Depois de levarmos minha amiga para a frente dessa unidade municipal, eles foram praticamente obrigados a deixá-la entrar, porque a tropa de choque vinha se aproximando e já estava lançando bombas a poucos metros dali. Assim que ela entrou, duas bombas foram novamente lançadas a menos de 2 metros de mim, uma de cada lado. Novamente, correria. Corria – achava um lugar seguro – corria até ir parar na Faculdade Nacional de Direito e acontecer tudo o que eu falei ali no começo do post.

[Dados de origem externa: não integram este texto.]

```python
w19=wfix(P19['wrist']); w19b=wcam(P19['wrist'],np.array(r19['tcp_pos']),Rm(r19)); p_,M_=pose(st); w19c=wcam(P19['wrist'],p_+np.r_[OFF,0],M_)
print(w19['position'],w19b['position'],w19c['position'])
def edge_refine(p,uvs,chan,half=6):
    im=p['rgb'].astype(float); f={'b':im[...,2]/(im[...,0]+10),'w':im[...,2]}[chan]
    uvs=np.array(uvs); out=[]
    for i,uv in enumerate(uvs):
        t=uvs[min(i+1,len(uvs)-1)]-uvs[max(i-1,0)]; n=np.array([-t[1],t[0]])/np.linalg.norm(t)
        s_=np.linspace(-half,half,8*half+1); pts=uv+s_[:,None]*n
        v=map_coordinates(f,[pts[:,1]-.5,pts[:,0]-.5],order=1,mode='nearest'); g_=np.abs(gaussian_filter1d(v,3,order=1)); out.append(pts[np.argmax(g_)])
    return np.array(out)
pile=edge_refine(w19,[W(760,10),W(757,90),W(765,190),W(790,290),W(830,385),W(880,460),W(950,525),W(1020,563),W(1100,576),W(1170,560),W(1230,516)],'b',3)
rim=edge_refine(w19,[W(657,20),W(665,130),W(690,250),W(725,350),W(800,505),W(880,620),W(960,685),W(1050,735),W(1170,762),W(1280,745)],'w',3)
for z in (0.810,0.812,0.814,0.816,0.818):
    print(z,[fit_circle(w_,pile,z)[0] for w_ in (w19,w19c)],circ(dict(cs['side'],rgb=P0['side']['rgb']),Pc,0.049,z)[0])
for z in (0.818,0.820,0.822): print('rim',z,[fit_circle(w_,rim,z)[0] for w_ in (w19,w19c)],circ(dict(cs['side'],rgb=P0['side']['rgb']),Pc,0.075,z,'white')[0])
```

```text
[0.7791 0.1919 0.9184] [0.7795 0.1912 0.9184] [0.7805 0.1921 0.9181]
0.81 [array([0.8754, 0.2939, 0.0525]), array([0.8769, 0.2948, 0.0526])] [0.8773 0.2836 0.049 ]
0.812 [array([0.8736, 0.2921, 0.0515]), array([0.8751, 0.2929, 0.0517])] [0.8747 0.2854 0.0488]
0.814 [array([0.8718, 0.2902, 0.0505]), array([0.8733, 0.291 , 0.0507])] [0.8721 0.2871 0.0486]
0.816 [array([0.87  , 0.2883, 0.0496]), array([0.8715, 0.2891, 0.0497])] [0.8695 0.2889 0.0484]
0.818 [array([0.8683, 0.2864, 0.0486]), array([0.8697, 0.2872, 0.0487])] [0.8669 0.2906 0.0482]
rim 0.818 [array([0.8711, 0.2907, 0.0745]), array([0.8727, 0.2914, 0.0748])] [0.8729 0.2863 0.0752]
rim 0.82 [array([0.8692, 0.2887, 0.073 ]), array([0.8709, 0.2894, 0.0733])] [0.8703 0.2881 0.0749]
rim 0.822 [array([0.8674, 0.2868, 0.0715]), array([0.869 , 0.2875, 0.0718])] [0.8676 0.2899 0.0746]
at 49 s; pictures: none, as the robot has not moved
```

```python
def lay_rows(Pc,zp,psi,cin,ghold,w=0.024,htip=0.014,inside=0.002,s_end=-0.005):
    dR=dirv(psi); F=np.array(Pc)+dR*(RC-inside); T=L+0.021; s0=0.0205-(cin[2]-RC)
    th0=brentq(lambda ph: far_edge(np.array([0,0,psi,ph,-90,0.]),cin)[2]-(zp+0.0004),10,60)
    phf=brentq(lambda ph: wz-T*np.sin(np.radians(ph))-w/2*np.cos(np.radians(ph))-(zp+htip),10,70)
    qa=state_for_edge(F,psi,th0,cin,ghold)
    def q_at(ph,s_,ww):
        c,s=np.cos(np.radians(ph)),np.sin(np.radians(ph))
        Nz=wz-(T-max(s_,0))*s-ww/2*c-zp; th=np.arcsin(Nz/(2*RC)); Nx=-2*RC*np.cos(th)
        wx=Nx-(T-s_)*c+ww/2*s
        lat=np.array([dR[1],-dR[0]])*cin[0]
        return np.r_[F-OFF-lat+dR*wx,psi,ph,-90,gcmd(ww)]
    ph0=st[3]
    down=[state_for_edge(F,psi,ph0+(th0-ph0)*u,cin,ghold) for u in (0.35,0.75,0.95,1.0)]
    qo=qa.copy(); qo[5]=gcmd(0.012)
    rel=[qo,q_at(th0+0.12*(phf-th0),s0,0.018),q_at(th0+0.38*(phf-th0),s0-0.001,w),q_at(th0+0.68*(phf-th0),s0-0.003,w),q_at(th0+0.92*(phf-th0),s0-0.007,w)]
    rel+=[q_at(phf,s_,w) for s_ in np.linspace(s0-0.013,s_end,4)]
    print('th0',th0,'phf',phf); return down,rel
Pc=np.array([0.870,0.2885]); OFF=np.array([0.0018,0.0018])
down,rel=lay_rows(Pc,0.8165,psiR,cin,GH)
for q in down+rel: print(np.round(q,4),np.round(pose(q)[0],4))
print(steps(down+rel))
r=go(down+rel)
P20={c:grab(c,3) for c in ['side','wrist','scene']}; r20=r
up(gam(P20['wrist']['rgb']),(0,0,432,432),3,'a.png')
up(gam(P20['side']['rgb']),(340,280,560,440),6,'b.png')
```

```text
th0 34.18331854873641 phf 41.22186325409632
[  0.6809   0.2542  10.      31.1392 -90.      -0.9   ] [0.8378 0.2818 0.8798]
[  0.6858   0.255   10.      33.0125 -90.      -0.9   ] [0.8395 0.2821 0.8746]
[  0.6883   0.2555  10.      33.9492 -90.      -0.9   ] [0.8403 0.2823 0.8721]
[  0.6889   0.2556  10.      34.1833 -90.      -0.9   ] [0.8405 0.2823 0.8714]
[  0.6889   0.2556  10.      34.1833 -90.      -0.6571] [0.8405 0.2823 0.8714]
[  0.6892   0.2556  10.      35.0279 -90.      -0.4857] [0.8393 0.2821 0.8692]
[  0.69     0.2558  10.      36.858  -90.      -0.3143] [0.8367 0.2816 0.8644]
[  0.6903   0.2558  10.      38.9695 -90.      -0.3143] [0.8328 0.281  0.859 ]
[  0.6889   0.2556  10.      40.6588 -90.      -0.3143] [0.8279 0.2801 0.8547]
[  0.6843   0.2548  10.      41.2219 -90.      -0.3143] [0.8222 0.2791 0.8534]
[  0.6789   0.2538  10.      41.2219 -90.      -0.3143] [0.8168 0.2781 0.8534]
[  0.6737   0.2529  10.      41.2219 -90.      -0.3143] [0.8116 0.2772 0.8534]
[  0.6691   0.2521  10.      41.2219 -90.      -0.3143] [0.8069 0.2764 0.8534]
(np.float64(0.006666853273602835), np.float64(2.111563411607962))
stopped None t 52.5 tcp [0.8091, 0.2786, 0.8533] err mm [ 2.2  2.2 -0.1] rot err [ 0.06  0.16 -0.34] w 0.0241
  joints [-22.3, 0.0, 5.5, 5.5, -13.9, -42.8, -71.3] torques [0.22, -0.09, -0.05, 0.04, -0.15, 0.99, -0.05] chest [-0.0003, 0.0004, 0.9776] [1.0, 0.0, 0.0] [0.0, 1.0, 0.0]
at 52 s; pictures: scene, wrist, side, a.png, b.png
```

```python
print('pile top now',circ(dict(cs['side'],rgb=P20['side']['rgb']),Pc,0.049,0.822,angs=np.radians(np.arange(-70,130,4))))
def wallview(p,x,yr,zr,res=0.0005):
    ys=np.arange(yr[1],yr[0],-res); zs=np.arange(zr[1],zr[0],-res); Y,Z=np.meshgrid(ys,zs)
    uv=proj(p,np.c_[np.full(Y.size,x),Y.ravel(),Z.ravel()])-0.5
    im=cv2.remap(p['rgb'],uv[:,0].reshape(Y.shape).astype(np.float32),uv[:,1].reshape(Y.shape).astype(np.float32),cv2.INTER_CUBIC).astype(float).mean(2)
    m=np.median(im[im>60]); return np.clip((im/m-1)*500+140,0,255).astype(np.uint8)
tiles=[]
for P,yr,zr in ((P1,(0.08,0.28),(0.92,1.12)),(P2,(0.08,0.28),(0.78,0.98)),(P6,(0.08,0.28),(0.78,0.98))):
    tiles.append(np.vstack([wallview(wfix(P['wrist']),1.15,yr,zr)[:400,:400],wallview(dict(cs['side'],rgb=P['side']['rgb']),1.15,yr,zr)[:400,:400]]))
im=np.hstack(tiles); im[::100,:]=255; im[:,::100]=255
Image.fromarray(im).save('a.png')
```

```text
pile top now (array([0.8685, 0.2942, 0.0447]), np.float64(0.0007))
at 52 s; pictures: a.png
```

Nas ruas, a Tropa de Choque, cavalaria, viaturas da PM, a Força Nacional e até o FUCKING BOPE! BOPE. B-O-P-E. Dois comentários: 1) até onde eu sei, eles não trabalham com armas não-letais. 2) Eu não quero pagar o salário de um governador que coloca o BOPE pra me agredir na rua.

A informação era de que tinha 1 morto no Souza Aguiar e 17 feridos. Pessoas tiveram amputações pelas bombas (eles estavam tacando bombas nas pessoas MESMO) e tiros de borracha. Vi vídeos de policiais tirando a farda e ficando à paisana, e assim depredavam patrimônio público/particular. Vi um outro vídeo de policiais atirando em um grupo não armado e com as mãos pra cima, enquanto eles só estavam tentando voltar pra casa. Na FND, carros e mais carros de todo tipo de repartição policial passavam ostentando poder. Passavam a 10 km/h e ficavam olhando os que estavam do lado de fora do prédio (depois que a correria em frente à Faculdade já tinha acabado e muita coisa já havia sido queimada), tentando intimidar.

Um amigo se refugiou na estação de trem da Central com o marido, e ambos ficaram chocados. Na estação, os portões foram fechados, enquanto os policiais tacavam bombas lá fora. As pessoas, desesperadas, fizeram muita pressão e arrombaram o portão da Supervia, e ainda assim as bombas continuavam, EM CIMA DO POVO.

Ao mesmo tempo que me sinto provocada, tenho muito medo de voltar às ruas para protestar pelo que for. O que passei hoje foi absurdo. Absurdo. Me sinto humilhada. Corri de uma força truculenta e invasiva mesmo não tendo feito NADA. Só consegui sair de onde estava porque fui escoltada, senão seria presa ou alvejada, muito provavelmente. Consigo entender agora aqueles cujo ódio inflama e se transforma em “vandalismo”.